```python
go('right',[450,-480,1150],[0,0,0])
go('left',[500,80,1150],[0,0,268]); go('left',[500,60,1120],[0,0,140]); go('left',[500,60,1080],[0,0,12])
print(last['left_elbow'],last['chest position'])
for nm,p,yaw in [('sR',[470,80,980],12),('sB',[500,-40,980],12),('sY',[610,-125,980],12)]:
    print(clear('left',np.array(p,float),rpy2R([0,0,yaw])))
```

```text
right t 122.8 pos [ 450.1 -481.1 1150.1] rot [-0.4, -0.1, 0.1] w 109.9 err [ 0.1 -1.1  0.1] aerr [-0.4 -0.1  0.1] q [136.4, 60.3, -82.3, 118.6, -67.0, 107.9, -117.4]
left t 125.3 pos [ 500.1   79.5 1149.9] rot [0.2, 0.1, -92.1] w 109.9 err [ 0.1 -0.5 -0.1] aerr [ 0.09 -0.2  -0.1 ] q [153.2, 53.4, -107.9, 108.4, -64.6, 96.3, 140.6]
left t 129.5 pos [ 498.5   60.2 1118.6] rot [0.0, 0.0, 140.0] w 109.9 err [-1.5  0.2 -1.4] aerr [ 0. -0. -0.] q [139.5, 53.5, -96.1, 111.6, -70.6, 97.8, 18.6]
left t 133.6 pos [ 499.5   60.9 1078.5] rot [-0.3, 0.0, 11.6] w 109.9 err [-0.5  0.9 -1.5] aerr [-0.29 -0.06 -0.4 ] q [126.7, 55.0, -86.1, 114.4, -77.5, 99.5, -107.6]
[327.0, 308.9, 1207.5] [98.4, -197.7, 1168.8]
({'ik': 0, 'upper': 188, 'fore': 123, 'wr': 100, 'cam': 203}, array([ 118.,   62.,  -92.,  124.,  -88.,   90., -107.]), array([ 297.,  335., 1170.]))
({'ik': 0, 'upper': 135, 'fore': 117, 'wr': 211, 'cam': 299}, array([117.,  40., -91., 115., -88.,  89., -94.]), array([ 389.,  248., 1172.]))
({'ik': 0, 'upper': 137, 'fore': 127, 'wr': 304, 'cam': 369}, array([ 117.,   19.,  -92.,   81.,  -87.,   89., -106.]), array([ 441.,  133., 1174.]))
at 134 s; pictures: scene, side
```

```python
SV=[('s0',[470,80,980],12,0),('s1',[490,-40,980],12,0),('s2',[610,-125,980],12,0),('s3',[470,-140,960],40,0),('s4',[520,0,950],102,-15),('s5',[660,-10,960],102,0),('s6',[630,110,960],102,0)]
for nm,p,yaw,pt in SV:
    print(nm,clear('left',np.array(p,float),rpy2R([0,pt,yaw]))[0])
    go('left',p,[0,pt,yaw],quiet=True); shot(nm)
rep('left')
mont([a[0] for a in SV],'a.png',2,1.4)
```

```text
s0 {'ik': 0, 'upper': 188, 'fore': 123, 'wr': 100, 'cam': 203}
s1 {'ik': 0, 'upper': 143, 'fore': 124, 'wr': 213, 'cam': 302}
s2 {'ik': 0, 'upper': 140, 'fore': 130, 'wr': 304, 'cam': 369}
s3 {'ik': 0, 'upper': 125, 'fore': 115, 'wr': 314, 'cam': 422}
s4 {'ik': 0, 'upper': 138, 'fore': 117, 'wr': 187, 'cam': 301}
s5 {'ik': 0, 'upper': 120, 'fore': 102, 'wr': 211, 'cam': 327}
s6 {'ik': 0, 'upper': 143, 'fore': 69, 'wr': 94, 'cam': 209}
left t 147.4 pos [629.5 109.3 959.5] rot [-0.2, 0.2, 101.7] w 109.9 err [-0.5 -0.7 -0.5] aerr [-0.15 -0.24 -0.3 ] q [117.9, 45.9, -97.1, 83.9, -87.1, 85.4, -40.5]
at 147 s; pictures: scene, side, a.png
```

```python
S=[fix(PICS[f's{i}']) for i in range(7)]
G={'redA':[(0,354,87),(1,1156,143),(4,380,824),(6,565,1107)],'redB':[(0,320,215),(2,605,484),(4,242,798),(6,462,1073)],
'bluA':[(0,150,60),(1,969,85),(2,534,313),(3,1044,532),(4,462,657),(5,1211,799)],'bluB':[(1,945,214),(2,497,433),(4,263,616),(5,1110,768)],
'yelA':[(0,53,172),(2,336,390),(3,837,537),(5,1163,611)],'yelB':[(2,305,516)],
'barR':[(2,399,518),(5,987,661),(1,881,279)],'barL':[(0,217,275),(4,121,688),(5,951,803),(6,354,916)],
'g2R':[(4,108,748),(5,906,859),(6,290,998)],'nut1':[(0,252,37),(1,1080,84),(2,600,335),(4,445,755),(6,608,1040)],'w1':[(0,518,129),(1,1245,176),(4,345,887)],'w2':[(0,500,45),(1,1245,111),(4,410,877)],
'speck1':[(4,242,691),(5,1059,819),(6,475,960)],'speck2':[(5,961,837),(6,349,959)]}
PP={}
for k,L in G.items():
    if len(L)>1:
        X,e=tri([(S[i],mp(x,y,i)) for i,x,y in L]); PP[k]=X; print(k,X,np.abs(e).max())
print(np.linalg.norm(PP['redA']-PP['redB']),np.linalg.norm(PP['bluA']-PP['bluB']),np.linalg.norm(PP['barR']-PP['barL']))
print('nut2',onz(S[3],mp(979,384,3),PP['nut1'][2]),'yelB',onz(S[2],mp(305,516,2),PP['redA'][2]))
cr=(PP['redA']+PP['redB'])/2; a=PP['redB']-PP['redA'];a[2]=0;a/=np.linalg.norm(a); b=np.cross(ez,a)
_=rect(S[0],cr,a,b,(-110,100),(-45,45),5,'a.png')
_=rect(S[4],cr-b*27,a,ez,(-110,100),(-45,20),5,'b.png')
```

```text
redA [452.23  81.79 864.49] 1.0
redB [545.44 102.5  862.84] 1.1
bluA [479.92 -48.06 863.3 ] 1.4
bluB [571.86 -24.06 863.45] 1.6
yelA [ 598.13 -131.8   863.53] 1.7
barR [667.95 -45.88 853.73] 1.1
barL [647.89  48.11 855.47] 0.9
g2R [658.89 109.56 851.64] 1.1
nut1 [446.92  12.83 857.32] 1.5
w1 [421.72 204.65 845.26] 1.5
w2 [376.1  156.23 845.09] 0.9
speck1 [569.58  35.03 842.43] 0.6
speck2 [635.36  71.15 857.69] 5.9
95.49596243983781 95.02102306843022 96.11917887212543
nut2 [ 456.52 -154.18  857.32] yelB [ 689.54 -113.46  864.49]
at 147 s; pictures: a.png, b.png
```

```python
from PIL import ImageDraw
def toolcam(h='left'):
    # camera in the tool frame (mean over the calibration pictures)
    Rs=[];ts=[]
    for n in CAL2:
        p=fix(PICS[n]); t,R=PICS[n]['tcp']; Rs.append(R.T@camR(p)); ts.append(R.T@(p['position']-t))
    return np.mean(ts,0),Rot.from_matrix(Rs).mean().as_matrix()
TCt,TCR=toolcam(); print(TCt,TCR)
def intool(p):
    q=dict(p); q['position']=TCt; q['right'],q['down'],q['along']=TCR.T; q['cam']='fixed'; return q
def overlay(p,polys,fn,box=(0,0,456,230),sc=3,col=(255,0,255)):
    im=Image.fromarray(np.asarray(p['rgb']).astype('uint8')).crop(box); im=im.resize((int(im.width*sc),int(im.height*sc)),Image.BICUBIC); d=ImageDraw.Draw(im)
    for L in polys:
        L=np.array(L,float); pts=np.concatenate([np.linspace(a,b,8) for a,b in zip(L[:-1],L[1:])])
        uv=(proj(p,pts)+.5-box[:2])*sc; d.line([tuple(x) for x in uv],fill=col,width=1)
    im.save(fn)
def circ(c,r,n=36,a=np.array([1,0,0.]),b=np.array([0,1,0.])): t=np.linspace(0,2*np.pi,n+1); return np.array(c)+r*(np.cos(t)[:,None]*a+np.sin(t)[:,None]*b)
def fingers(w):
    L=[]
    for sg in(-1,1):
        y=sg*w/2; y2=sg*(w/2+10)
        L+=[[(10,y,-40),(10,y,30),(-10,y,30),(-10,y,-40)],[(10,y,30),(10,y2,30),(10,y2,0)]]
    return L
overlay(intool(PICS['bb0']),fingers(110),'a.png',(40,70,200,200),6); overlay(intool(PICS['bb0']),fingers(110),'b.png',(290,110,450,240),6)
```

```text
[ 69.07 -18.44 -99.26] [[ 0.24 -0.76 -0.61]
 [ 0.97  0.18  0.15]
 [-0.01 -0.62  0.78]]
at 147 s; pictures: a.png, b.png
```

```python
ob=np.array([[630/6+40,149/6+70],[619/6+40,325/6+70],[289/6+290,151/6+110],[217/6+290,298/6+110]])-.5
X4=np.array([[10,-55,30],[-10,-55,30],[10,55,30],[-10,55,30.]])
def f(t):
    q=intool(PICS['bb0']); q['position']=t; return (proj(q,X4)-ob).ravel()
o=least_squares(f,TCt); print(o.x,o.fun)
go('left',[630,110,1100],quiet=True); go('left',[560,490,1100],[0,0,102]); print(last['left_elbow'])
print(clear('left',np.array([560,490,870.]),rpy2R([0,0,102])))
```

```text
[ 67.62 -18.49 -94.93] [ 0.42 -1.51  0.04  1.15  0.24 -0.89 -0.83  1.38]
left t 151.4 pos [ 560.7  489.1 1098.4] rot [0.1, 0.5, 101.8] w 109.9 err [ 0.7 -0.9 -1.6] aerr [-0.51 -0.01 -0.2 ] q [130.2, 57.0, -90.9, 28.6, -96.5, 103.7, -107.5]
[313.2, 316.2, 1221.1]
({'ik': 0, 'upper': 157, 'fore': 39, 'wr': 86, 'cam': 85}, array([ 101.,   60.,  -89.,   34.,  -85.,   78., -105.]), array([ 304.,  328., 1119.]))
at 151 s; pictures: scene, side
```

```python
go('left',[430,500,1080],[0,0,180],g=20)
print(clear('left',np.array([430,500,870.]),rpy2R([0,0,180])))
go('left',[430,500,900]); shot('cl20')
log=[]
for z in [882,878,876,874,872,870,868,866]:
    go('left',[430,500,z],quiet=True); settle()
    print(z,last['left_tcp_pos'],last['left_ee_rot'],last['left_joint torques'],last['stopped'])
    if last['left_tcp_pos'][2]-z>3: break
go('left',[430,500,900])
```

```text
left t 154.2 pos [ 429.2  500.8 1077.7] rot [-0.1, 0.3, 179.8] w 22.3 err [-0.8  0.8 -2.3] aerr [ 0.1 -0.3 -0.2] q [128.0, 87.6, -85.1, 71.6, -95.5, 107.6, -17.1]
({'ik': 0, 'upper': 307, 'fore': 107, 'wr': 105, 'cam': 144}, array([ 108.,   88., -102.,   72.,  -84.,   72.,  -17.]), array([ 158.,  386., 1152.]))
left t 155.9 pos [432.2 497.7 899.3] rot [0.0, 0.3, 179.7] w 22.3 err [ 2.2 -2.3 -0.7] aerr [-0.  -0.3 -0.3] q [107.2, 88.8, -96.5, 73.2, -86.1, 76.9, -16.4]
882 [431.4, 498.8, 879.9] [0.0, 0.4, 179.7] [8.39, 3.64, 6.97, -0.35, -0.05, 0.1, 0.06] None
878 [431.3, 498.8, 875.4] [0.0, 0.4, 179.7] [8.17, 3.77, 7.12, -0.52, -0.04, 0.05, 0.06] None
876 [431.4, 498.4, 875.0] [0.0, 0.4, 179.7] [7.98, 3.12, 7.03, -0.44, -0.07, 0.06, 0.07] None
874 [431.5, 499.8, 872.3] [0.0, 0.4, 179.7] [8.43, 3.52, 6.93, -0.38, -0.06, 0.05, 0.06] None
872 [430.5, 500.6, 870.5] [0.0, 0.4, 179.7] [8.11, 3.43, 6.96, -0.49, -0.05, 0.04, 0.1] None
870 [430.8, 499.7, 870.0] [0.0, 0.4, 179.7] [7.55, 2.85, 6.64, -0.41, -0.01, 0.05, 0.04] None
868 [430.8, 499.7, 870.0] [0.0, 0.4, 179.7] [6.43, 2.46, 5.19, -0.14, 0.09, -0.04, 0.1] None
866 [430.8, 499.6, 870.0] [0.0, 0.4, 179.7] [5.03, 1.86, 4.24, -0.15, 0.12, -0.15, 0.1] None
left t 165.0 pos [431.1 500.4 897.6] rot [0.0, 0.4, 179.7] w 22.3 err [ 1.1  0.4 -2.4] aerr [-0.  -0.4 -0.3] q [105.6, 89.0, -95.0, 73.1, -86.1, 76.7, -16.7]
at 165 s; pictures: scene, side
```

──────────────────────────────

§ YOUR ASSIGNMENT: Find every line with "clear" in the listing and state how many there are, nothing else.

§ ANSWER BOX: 4